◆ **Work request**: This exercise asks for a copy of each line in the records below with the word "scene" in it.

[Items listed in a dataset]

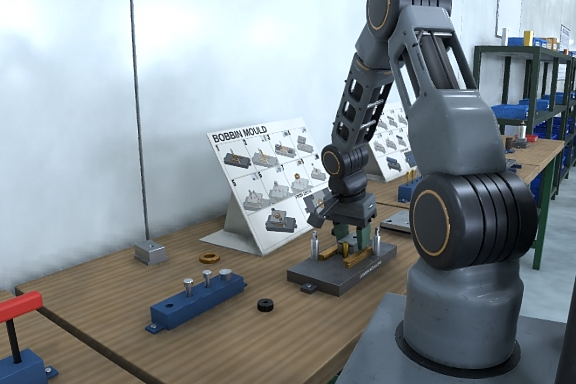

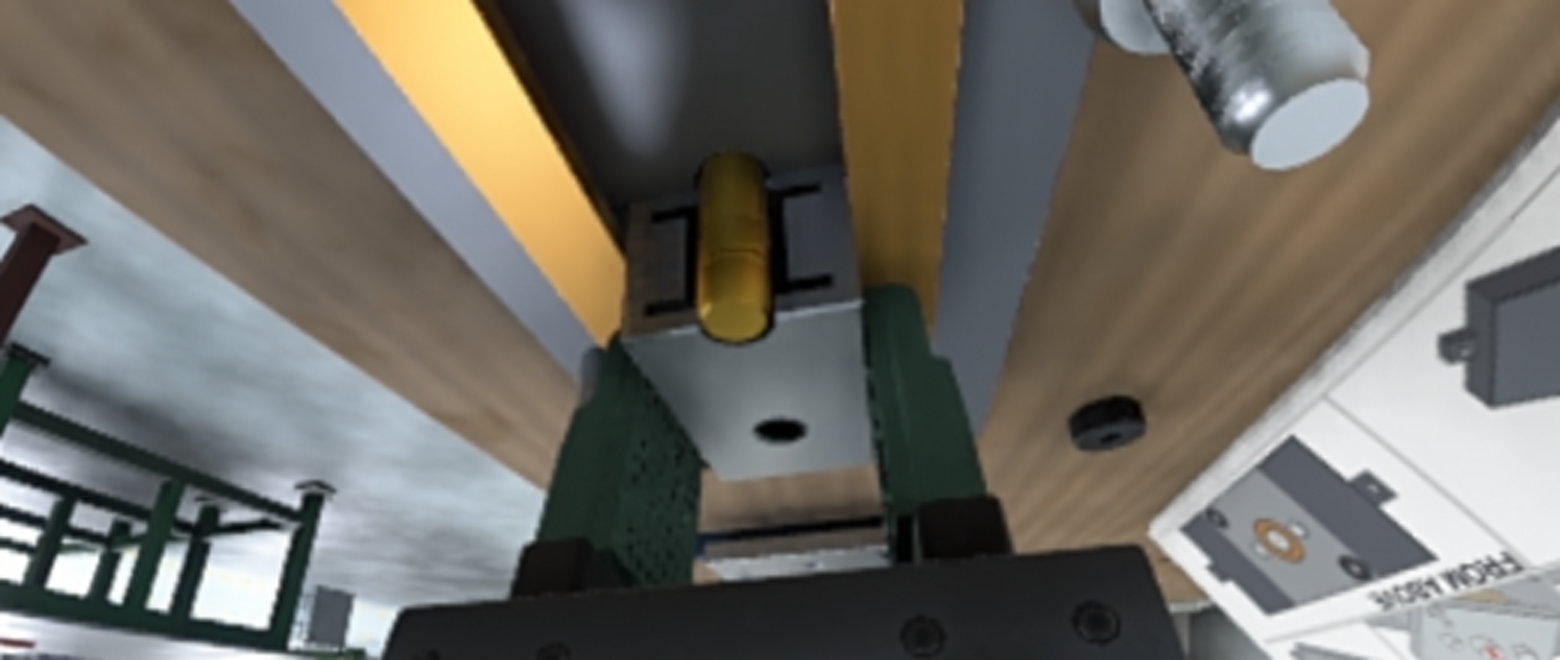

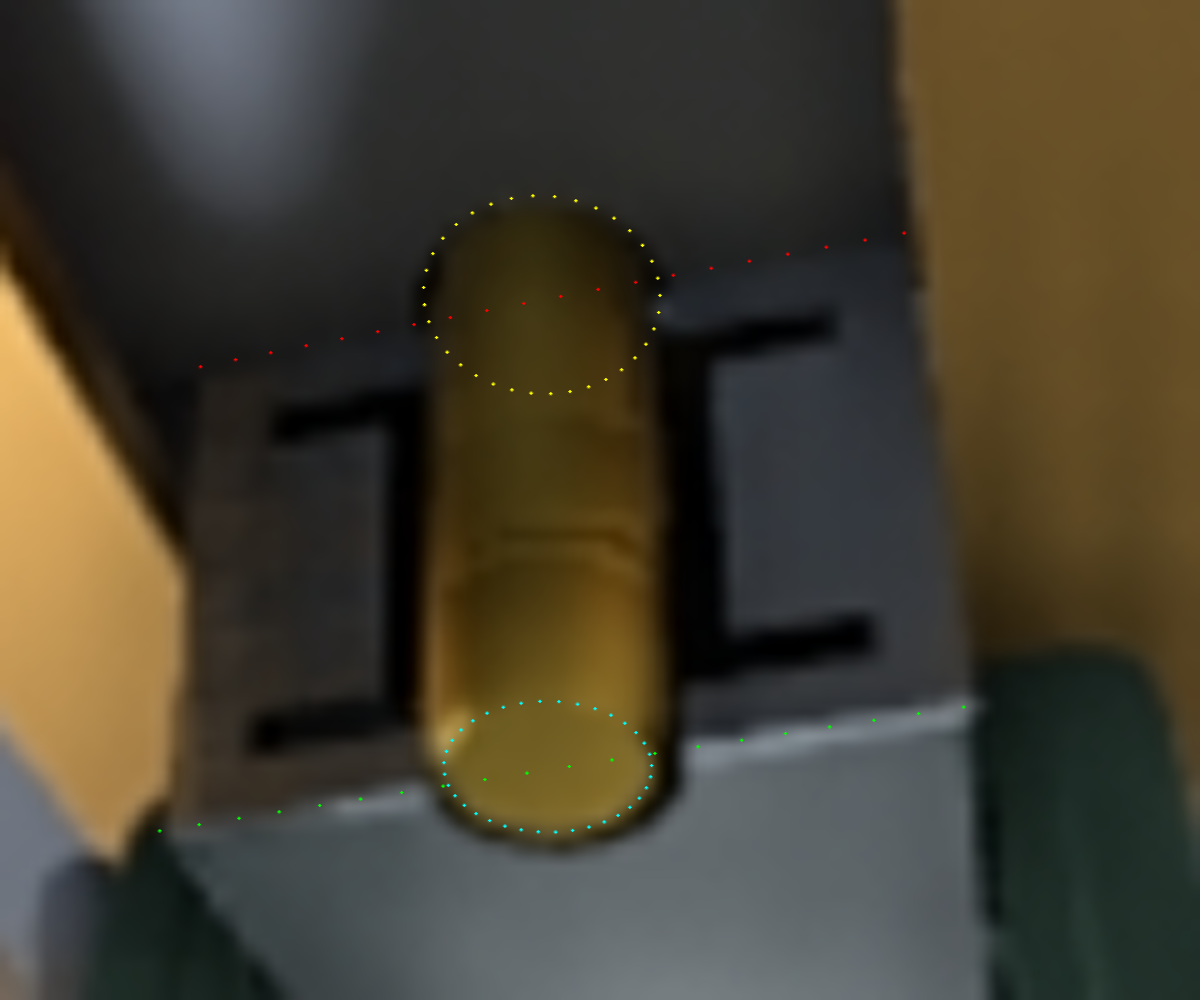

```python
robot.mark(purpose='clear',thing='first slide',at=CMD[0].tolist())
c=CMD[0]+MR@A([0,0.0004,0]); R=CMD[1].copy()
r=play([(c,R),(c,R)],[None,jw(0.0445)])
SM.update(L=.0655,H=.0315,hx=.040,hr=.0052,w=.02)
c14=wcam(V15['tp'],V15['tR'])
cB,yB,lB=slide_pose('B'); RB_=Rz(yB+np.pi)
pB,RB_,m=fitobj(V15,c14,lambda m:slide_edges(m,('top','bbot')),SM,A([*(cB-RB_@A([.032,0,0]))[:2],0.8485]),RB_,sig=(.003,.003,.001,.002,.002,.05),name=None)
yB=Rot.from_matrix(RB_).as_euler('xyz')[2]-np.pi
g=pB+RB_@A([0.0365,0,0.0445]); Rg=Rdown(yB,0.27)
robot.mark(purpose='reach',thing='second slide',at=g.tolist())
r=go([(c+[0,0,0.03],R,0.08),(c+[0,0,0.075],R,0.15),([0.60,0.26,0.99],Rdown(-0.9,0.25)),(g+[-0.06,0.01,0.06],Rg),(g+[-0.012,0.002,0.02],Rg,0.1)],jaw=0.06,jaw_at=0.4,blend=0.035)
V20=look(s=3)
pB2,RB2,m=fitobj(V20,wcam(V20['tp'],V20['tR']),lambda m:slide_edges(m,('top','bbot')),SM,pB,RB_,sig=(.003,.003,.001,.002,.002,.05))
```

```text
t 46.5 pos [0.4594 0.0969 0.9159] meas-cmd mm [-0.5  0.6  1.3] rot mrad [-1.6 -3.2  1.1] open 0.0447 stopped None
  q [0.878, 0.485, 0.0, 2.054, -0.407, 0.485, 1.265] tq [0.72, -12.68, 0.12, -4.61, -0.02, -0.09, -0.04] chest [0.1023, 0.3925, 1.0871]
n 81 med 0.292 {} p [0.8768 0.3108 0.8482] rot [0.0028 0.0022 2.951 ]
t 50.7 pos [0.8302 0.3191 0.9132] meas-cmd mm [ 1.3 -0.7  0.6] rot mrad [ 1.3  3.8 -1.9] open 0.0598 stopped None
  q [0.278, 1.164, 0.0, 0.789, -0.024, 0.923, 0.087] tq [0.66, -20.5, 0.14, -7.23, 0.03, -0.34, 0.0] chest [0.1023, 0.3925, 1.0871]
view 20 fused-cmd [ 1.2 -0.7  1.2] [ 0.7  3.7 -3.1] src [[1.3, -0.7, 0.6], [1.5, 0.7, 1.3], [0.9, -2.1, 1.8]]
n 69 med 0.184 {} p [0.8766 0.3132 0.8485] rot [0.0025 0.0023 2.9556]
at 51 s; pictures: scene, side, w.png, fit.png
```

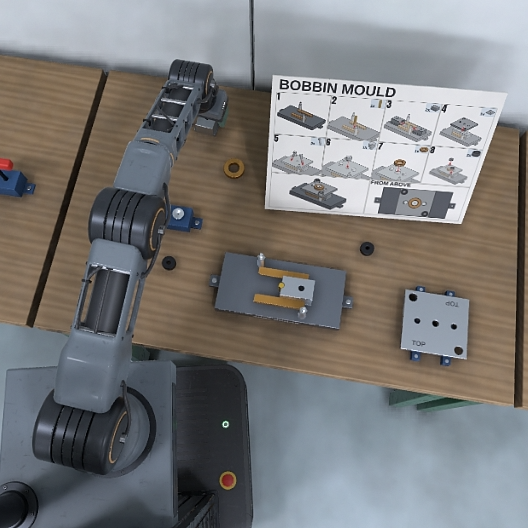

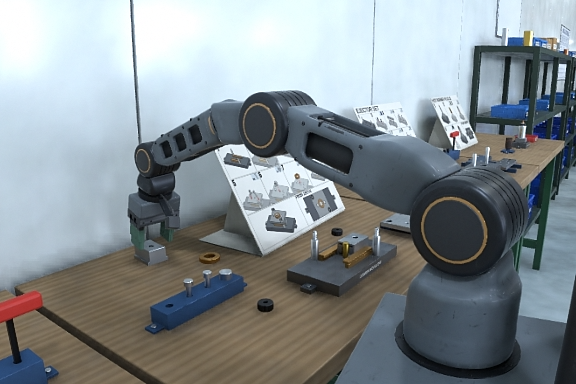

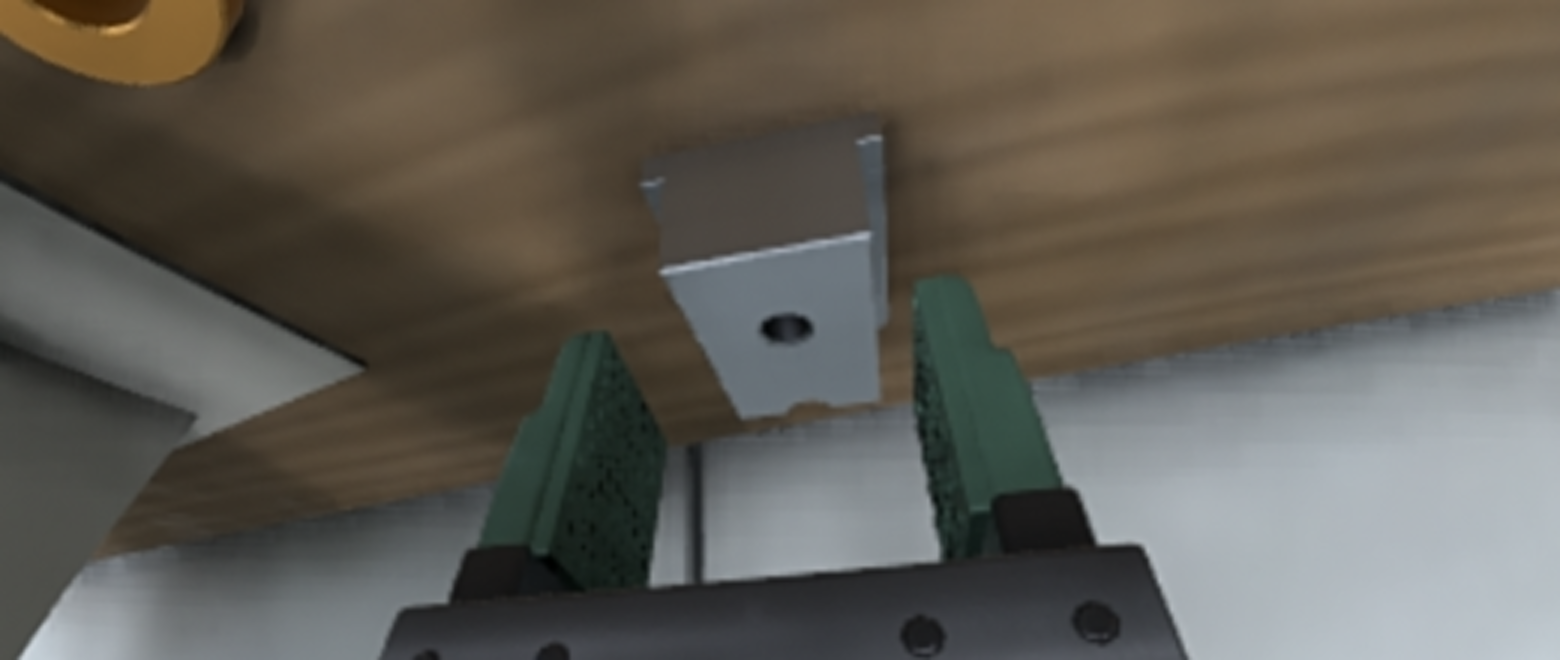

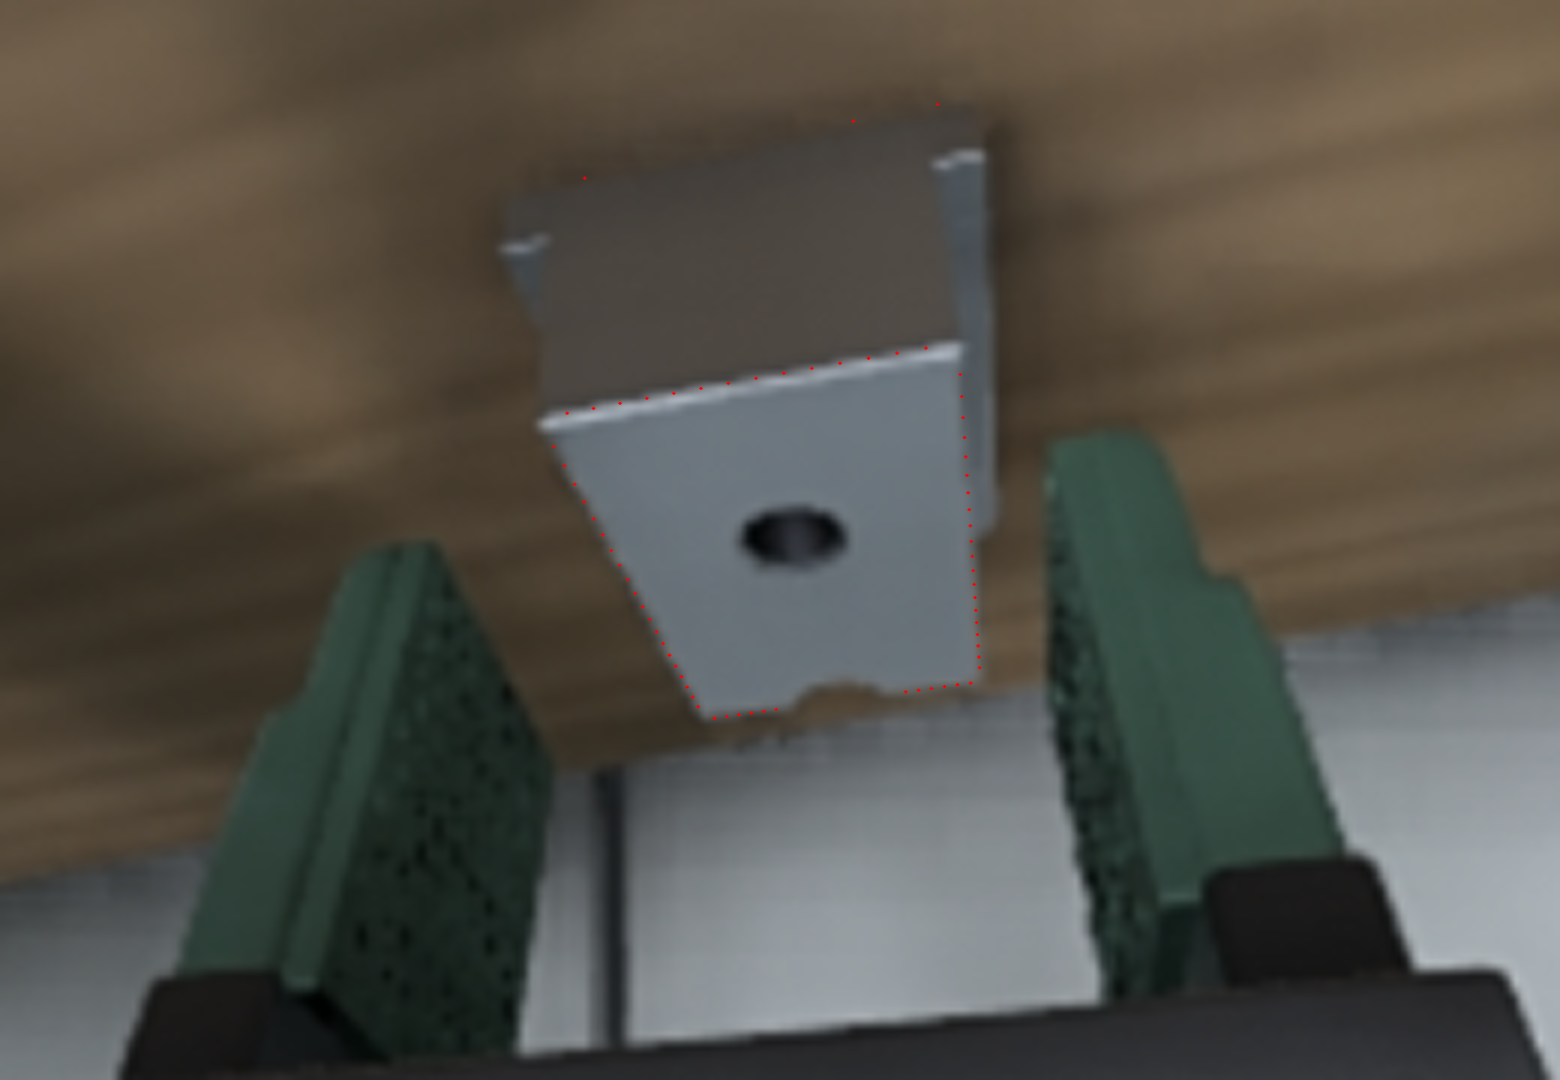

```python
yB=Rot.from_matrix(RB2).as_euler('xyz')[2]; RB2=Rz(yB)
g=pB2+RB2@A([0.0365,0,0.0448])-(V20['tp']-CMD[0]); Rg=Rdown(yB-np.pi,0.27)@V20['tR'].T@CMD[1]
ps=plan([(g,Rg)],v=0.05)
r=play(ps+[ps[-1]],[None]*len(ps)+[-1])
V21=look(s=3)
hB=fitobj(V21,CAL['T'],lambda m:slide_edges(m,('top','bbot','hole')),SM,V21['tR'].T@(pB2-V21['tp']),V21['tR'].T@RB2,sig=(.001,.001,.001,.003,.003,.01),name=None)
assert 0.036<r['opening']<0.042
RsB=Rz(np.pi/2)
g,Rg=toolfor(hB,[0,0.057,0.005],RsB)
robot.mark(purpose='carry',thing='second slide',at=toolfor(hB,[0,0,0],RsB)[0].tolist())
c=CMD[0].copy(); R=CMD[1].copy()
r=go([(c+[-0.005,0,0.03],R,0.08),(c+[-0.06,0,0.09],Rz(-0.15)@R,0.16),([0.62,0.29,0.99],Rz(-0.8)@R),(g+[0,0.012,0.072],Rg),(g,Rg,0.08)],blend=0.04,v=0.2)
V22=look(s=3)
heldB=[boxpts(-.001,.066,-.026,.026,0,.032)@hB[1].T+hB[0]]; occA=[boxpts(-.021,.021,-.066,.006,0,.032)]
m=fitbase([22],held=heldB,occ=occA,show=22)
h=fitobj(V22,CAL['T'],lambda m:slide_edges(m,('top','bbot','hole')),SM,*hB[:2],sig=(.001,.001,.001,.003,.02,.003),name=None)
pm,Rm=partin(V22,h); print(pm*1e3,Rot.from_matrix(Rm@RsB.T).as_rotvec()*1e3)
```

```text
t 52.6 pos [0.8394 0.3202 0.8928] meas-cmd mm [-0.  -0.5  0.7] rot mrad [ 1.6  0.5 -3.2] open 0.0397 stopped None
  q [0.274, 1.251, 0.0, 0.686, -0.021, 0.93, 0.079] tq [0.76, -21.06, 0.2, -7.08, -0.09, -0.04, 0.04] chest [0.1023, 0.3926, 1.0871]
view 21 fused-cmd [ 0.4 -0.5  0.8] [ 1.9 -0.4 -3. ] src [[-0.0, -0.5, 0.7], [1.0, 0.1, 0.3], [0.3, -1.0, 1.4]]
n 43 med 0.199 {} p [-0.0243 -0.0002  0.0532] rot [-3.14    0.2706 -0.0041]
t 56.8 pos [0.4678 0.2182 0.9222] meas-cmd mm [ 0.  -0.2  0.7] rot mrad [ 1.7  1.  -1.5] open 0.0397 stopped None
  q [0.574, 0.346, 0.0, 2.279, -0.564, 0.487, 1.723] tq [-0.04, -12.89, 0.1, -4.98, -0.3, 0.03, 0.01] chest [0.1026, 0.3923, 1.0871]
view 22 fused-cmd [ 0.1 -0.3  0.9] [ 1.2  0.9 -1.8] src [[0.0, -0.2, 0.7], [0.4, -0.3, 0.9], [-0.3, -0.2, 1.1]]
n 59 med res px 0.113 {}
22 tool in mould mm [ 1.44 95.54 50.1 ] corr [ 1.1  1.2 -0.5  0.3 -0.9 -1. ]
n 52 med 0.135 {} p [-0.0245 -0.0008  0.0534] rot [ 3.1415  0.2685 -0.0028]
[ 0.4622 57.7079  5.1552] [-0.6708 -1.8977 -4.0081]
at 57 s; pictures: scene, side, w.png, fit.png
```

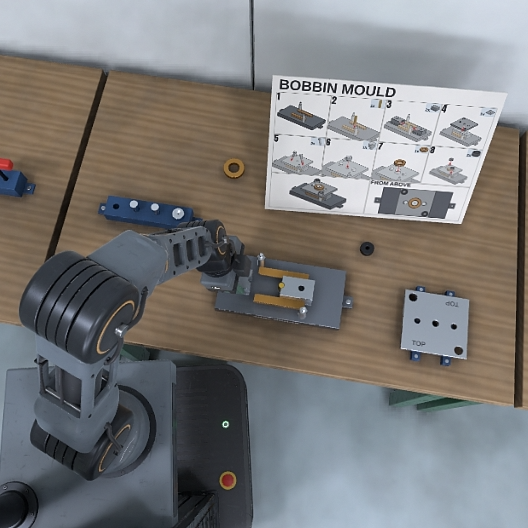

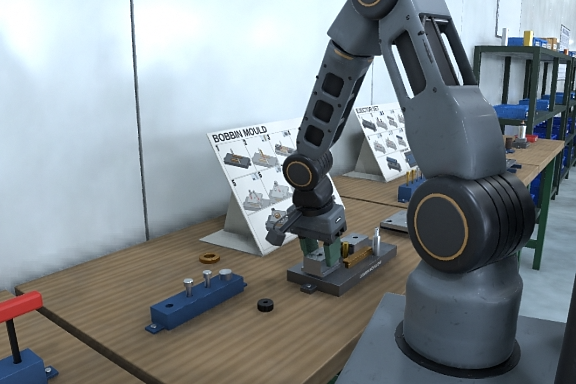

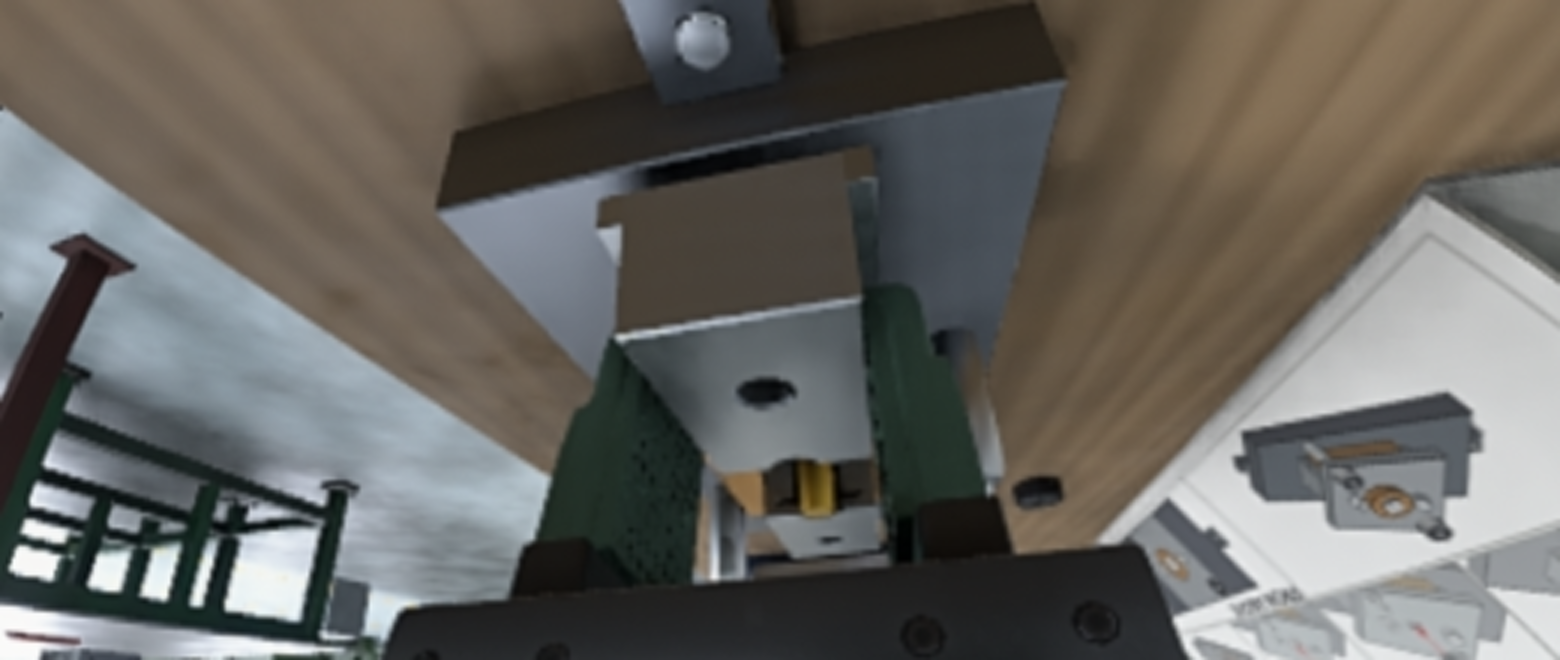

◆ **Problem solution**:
at 51 s; pictures: scene, side, w.png, fit.png
at 57 s; pictures: scene, side, w.png, fit.png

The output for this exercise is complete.